Film, TV + Theatre

REVIEW: Is Netflix’s new teen drama series, ‘Fate: The Winx Saga’, a hit or miss?


By Melissa Foong

REVIEW: Is Netflix’s new teen drama series, ‘Fate: The Winx Saga’, a hit or miss?

Spoilers ahead

2021 seems to be the year where Hollywood does its thing i.e. bringing best-selling books to life by adapting it for TV. But unlike regular book adaptations, Fate: The Winx Saga is a live-action remake of the iconic Italian cartoon Winx Club created by Iginio Straffi. It was once dubbed and aired on the children’s cable channel, Nickelodeon.

Netflix’s new coming-of-age series, however, is created by none other than Brian Young—also the former producer of supernatural teen drama The Vampire Diaries. Ahead, we give you a brief review on the new adaptation and whether it’s worth a watch.


Image: Netflix

This bold new reinvention of the classic animated series, Winx Club, is a six-episode series that follows the journey of five fairies who attend a magical boarding school named Alfea. Similar to the Harry Potter franchise, young fairies are taken under the wings (literally) of legendary fairy warriors by attending classes to master their magical powers. Clearly targeted towards teenagers and young adults, Fate: The Winx Saga has your fair share of the usual teenage drama—girls (or fairies in this case) must navigate through love, rivalries and of course the life-threatening monsters that are out to get them.
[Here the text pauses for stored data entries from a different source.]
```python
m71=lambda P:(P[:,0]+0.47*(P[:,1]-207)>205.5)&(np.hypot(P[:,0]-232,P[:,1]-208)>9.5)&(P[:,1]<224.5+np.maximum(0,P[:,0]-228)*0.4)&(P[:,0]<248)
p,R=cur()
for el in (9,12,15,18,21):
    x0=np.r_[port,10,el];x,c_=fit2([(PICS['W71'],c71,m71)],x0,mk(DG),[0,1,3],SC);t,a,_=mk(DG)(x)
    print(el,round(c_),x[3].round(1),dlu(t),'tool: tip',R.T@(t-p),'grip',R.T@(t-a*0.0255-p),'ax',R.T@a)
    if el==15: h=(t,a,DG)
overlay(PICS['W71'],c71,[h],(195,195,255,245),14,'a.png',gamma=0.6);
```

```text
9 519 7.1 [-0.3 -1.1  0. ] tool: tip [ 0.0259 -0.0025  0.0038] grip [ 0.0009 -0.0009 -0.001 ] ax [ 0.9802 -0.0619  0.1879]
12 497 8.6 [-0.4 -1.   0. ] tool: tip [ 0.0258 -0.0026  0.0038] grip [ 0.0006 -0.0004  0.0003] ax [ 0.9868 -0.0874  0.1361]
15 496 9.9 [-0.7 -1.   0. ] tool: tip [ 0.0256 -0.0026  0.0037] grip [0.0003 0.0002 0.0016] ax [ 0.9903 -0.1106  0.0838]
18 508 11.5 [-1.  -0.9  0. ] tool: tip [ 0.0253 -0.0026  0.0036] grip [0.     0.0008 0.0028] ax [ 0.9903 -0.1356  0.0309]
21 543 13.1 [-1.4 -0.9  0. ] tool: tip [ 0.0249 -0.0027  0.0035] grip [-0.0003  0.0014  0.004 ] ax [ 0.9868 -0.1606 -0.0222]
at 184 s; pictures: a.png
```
The five main female characters are Bloom (Abigail Cowen), Stella (Hannah van der Westhuysen), Aisha (Precious Mustapha), Musa (Elisha Applebaum) and Terra (Eliot Salt); of these five, let’s just say that Bloom (also the protagonist, in case you were wondering) is perhaps the least interesting character that could’ve used more polish from the writers.

As all the students’ powers are seemingly connected to their emotions, Bloom’s fire fairy powers are very much a reflection of her character traits—in this case, her stubbornness. At times, her obsessive determination in discovering her true identity brings out her narcissistic side.

Though, it’d be great if Brian Young could explore more into Aisha’s life prior to Alfea—we can only hope that the second season will do just that, if there’s even one to begin with.


Image: Killruddery House and Gardens

In a nutshell, the cinematography was average at best. The computer graphics were questionable at times but it wasn’t all bad. However, fans were quick to ask about the magical fairy school’s location and whether or not it actually exists.

The lavish architecture, extensive greenery and tall iron gates of Alfea College is actually a house in County Wicklow, Ireland. The Killruddery House and Gardens was originally built in the 17th century and was later remodelled and extended in 1820, according to the house’s records. Perhaps it’s the historical significance behind the house, but a handful of fans were raving about how the academy feels as magical as the spells that were cast within its walls.


Image: Netflix

With season one of the series mainly focusing on Bloom and her teenage existential crisis, many have deemed her character unlikeable. But who wouldn’t? She is selfish and hot-headed, but we have to agree that Abigail Cowen, who played Bloom, is an outstanding performer. She did her job and aced it. The same goes to the rest of the cast—if we had to nitpick on something, it would be the cringey lines they had to recite.


Image: Netflix

Season one of Fate: The Winx Saga wasn’t exactly awful. It moves at a genuinely alright pace and it certainly doesn’t lack ambition. If you’re looking for an entertaining escape, this one will do just fine—only if you’re totally cool with impetuous fairies, burnt corpses and angsty teen drama. However, we do suggest watching it as a stand alone as fans of the original animation have expressed their disappointment with the series.